From: SirPavlova <sirpavlova@gmail.com>
Date: Wed, 20 Aug 2008 14:34:45 +1000
Message-ID: <8366c6680808192134v6b0ba794rff1f242fafb08b22@mail.gmail.com>
To: public-html@w3.org

Smylers wrote:

> Gez Lemon writes:
> > Without alt text, images won't be perceivable to some people. If an
> > author decides not to provide alt text for whatever reason, that's
> > fair enough,
> Why?  In circumstances where the author could have provided good alt
> text but is merely feeling lazy or ignorant or similar then I'd say
> that isn't "fair enough".

I don't speak Dutch.

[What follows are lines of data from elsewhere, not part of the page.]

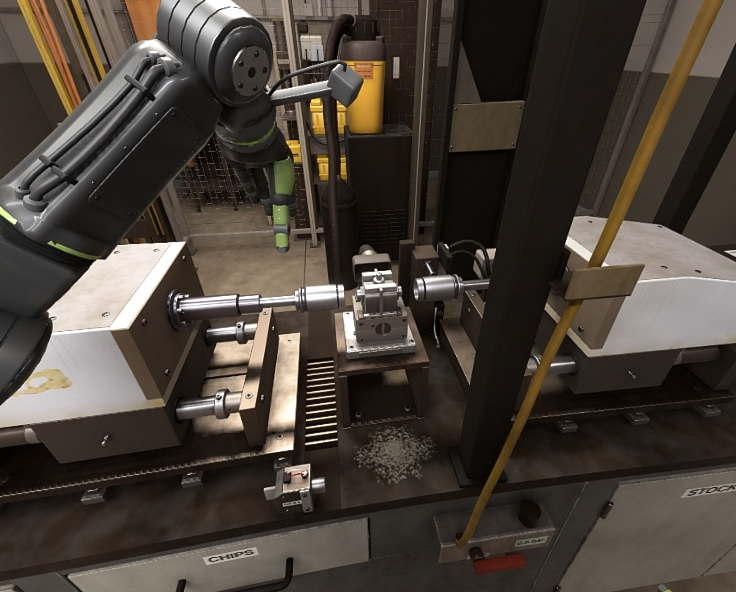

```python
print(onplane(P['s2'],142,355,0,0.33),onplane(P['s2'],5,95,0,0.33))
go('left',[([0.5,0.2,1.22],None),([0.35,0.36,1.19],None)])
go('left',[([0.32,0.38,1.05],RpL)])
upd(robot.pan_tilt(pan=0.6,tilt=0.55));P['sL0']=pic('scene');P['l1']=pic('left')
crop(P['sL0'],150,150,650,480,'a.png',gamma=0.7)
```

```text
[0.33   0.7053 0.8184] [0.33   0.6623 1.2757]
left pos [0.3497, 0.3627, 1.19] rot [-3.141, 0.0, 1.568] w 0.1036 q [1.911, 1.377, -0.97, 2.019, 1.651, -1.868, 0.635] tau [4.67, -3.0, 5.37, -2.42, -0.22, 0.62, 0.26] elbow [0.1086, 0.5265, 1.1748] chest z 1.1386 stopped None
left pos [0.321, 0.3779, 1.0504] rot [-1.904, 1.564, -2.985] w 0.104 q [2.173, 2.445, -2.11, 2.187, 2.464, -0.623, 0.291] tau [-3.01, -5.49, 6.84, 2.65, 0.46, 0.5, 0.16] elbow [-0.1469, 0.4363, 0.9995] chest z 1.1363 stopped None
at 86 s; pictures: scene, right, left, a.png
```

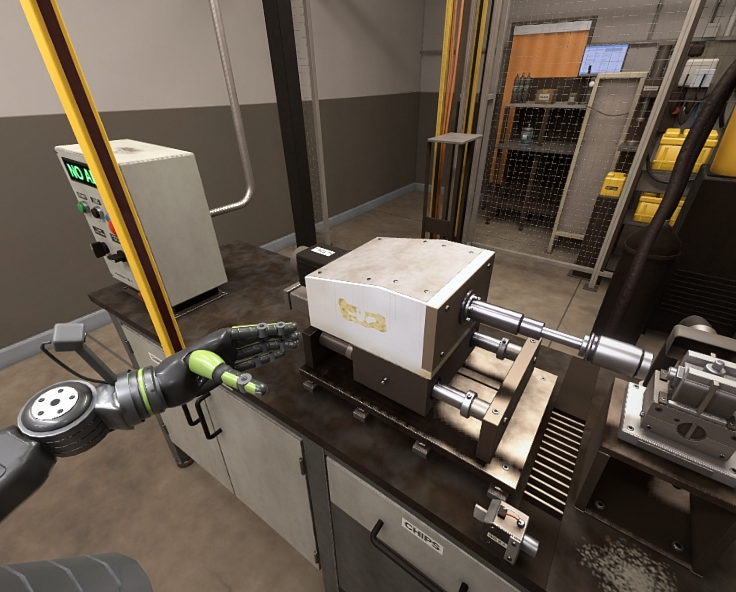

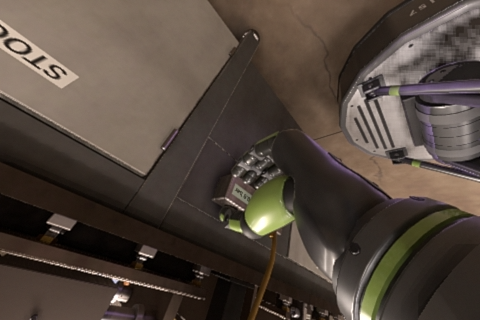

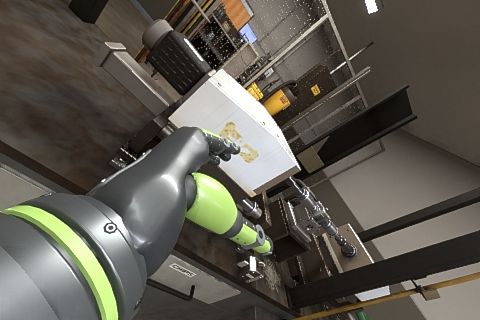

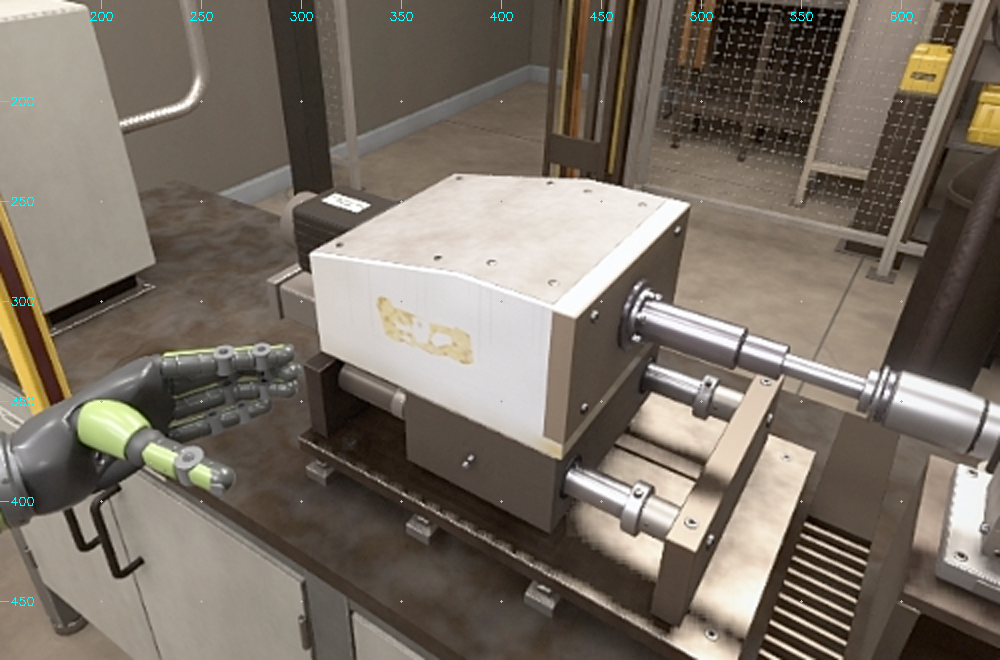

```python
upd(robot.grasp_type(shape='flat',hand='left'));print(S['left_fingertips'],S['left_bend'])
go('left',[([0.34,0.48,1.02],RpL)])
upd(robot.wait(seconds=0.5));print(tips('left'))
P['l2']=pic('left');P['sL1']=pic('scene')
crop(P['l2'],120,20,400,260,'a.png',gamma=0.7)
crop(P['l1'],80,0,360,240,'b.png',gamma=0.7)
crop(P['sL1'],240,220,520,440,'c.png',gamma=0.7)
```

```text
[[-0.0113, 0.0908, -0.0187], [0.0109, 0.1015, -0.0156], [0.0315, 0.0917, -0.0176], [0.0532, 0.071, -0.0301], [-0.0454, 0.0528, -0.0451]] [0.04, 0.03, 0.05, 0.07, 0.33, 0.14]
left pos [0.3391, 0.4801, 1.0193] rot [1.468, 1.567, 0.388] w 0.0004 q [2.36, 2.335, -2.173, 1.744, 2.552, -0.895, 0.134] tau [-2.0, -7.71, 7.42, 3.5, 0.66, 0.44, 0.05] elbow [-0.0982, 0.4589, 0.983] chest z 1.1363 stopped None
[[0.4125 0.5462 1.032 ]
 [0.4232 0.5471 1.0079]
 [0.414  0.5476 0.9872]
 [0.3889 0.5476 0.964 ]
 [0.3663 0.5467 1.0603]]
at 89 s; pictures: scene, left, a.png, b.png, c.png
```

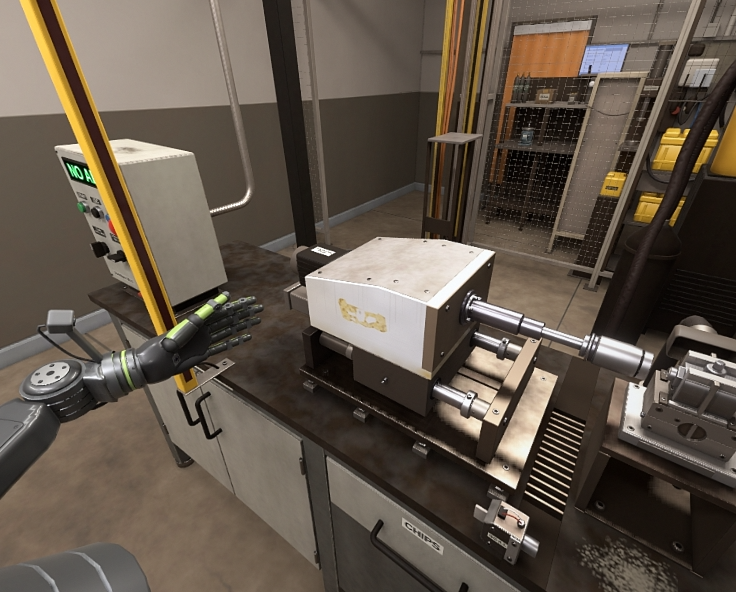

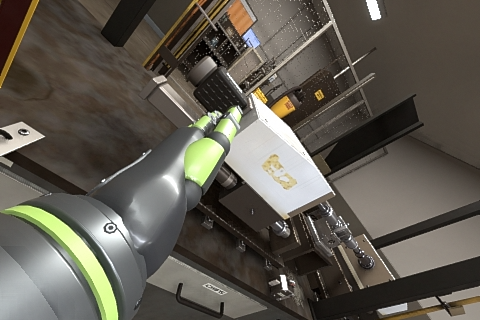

There are a multitude of Dutch-language sites out there,
written by bilingual folks, who could have made available an English version,
but due to inconvenience or laziness did not. Fair enough, or not?

Now, admittedly, I could learn Dutch. It's a bit of a stretch to say that as
a non-Dutch speaker, I am equivalent to a blind person. I could also learn
Italian, & Arabic, & Russian, & Japanese, & Afrikaans, & Spanish, but at this
point it's becoming laughable: it's not such a stretch anymore.

Does my right to read what those Dutch folk published trump their right to do
what they want with their own time & not translate it into my language, which
happens to be the most widely-spoken & -understood on the globe?

I would posit that a blind person's right to browse photos is akin to my
right to wander the Netherlands: they are not entitled to a text translation
of all visuals, just as I am not entitled to an English translation on every
sign & page. Now Flickr is more like Amsterdam: you would indeed expect
English signage, at least for the main part.

It's an exception, though; if I chuck a photo in any old webpage, {photo} is
the best alt you can get all gung-ho about *demanding*. Request & campaign
for more, but to mandate flowing prose will gain you nothing but rampant
non-conformance. Leave that to WCAG, HTML has a different focus.